What is worse, City leaders allowed “do-gooders” in the Glen Iris neighborhood to kill the MLB deal. They have no replacement sports academy deal with MLB, MLS, the NFL, or the NBA that is of equal or greater value to the City and its young athletes.


It was an exercise in stupidity for City leaders to lose an opportunity to partner with MLB on something as wholesome, important and influential as the Youth Baseball Academy. The project would have put Birmingham on the national and international map for something extremely positive.


Instead, Birmingham appears to be hopelessly trapped in an endless series commemorative events that recognize the bravery of 1950s and 60s-era civil rights activists.
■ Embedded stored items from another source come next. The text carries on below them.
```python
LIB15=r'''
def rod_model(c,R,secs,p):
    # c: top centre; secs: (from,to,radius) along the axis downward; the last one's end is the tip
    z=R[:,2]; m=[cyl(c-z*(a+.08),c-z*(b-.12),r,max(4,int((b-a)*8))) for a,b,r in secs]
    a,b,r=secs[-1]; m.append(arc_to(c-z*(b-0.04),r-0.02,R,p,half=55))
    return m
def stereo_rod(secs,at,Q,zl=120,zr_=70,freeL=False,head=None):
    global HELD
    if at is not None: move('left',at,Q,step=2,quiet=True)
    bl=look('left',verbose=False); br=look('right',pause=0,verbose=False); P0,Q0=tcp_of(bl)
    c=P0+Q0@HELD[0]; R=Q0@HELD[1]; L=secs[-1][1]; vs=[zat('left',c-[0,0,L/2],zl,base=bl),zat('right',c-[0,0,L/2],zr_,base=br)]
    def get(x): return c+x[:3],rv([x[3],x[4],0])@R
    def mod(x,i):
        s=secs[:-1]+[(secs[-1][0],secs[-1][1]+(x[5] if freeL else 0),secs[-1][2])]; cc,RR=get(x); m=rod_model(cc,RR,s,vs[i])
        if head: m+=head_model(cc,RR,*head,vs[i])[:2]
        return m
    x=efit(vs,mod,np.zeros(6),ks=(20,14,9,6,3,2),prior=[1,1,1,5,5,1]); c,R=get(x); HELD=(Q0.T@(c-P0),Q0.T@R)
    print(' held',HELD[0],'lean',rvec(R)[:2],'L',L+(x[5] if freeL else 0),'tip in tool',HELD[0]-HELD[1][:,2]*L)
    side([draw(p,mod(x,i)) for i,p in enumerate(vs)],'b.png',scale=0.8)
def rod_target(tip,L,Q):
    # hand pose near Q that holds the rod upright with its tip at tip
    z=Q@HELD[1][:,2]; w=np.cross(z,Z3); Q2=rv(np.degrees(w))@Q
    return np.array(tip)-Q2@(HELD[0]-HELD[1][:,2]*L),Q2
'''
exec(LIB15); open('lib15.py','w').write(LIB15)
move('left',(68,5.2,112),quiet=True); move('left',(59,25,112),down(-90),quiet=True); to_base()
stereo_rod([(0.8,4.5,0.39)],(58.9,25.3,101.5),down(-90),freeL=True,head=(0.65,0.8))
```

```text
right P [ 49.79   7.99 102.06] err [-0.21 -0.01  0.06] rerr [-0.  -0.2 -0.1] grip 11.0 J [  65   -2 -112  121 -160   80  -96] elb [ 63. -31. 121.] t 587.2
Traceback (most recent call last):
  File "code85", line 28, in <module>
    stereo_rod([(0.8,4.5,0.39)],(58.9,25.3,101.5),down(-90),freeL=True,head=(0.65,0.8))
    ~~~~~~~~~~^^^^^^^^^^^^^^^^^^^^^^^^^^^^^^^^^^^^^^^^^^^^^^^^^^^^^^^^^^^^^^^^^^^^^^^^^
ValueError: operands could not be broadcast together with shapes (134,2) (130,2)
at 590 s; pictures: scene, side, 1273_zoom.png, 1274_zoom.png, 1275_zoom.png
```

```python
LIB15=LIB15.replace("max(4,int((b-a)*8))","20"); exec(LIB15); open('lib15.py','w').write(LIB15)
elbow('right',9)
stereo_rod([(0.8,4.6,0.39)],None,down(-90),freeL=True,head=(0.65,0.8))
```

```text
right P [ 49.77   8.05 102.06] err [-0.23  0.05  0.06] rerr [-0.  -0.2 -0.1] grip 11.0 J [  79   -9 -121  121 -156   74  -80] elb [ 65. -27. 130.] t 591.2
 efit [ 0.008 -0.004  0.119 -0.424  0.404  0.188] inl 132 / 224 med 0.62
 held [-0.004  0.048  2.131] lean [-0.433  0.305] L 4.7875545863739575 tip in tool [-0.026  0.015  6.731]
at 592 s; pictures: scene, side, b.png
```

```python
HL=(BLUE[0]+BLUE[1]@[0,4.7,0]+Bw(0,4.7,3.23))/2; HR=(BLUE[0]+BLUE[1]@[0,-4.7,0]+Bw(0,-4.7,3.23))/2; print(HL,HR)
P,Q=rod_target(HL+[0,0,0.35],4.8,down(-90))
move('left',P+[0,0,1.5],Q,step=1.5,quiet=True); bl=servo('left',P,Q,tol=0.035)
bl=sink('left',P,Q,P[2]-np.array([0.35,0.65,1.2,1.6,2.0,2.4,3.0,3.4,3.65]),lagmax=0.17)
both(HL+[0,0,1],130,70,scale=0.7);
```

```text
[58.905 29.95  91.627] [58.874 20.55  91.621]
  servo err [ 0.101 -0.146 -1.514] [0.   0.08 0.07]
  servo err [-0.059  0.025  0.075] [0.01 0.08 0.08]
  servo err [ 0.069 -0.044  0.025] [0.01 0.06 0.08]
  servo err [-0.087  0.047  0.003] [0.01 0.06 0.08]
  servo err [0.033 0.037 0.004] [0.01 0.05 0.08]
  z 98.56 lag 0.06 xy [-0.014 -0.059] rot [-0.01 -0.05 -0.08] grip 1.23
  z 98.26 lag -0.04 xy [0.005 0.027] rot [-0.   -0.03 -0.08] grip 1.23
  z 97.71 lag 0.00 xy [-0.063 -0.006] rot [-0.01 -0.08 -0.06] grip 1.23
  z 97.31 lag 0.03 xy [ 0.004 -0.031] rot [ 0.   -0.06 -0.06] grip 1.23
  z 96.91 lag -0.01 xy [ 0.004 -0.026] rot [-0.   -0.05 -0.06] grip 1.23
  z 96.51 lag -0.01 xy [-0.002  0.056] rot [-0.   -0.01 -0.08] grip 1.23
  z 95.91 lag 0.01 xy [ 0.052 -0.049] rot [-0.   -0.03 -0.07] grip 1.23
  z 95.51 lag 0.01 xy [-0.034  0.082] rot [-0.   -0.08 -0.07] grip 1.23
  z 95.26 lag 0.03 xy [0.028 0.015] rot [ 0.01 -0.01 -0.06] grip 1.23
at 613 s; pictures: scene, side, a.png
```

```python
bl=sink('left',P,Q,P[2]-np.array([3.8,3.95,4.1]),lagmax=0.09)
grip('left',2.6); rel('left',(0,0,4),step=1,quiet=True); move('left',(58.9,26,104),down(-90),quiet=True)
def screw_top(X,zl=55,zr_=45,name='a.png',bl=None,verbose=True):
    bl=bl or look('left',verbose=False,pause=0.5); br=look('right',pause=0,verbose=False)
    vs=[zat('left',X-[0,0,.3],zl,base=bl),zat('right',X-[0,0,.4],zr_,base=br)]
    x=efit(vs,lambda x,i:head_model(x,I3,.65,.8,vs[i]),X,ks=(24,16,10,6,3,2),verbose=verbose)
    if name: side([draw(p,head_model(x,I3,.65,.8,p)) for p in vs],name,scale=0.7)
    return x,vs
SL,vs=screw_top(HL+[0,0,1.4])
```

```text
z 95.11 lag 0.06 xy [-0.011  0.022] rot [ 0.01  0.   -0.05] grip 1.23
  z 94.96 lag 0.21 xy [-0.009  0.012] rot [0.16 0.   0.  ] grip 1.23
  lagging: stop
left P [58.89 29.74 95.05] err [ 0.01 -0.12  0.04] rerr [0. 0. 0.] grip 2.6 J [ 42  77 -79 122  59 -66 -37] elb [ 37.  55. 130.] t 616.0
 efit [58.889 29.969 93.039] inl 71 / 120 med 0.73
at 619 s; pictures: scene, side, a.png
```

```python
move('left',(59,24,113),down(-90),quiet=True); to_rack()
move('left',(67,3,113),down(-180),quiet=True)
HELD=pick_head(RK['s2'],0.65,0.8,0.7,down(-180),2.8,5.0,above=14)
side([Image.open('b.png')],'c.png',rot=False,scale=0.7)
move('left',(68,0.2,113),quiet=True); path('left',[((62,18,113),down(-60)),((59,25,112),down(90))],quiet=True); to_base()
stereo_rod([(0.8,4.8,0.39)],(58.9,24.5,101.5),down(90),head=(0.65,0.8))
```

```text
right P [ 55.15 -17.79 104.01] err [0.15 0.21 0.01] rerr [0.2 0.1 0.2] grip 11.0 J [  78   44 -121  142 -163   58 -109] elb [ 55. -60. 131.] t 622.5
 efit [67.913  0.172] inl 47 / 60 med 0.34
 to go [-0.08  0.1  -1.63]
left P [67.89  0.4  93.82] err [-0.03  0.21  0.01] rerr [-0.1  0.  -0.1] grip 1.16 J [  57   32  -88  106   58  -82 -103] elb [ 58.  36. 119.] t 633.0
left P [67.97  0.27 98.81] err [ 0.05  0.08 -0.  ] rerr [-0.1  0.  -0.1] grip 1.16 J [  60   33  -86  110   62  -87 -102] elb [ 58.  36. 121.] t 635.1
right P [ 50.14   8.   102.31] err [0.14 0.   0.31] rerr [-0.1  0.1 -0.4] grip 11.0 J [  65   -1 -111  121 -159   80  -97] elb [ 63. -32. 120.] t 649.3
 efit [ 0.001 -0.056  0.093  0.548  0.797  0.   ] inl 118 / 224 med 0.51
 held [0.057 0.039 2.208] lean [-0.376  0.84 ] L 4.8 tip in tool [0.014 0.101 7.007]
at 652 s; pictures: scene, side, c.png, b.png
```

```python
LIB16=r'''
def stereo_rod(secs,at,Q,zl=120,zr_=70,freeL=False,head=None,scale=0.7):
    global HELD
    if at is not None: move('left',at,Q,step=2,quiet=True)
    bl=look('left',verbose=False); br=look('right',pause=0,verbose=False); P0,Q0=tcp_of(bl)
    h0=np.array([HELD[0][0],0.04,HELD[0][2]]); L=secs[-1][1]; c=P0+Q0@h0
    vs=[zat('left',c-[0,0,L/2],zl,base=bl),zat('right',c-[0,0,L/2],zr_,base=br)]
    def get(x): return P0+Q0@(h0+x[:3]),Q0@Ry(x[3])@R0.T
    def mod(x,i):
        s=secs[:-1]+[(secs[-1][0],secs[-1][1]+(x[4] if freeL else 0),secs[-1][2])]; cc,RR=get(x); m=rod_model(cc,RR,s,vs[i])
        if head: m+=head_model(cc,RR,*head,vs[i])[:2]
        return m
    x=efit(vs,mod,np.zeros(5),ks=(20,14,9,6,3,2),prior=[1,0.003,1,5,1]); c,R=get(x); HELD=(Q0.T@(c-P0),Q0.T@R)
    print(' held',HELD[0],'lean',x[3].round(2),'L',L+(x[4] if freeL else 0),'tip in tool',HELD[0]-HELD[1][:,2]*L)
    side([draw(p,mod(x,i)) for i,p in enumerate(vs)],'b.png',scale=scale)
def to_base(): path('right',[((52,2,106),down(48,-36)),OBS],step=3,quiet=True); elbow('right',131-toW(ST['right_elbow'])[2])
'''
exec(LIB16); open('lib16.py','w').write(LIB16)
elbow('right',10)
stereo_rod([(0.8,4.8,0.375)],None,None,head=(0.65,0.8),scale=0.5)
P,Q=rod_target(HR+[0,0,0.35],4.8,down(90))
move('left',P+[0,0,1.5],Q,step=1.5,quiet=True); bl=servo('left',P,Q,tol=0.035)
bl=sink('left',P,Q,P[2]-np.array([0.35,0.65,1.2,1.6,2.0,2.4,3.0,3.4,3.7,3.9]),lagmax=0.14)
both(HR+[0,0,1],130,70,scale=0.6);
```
For reasons I do not understand, Birmingham seems incapable of moving beyond petty racial politics, even when an organization like MLB presents the City with a “once-in-a-lifetime” opportunity to do so.


Most cities would clamor for an opportunity to partner with MLB on a project of this quality and magnitude. This kind of partnership usually leads to an endless series of positive experiences and projects with MLB.


Now, Birmingham city officials can congratulate themselves on how they lost out on something tangible and meaningful for tens of thousands of young aspiring athletes, for generations to come. In the end, Council President Valerie Abbott showed MLB and the rest of the world who these city officials really are, and who owns them.


PHOTO: MLB tried to establish a $10 million Urban Youth Academy in Birmingham. Racial politics and neighborhood animosity killed the deal.